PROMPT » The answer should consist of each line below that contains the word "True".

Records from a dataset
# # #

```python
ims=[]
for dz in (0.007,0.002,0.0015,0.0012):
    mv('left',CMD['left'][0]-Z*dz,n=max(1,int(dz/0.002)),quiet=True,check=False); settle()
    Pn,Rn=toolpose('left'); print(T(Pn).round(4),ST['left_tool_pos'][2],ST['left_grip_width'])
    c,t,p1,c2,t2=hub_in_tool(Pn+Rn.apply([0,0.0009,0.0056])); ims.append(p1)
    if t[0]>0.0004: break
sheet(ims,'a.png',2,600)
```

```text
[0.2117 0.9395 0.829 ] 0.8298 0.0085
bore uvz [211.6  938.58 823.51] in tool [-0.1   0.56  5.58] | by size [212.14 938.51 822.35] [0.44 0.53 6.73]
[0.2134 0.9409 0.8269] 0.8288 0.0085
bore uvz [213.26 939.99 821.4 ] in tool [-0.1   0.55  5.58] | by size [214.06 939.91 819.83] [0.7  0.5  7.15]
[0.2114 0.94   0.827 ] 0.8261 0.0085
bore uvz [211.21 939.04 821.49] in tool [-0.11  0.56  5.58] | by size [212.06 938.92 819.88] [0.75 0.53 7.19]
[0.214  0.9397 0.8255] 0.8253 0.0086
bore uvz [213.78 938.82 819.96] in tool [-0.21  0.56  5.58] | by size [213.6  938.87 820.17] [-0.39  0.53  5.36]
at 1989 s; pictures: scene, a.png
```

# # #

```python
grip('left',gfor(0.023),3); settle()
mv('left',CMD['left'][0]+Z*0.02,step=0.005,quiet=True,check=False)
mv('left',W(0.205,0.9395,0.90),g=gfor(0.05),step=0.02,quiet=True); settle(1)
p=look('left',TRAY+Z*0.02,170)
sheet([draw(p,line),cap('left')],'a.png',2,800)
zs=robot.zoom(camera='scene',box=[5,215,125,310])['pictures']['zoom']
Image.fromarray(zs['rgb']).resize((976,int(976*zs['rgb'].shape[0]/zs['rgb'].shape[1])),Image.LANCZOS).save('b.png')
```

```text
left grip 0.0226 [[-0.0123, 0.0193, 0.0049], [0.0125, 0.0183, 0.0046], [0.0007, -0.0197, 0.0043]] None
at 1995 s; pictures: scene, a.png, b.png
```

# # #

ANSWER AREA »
    mv('left',CMD['left'][0]-Z*dz,n=max(1,int(dz/0.002)),quiet=True,check=False); settle()
mv('left',CMD['left'][0]+Z*0.02,step=0.005,quiet=True,check=False)
mv('left',W(0.205,0.9395,0.90),g=gfor(0.05),step=0.02,quiet=True); settle(1)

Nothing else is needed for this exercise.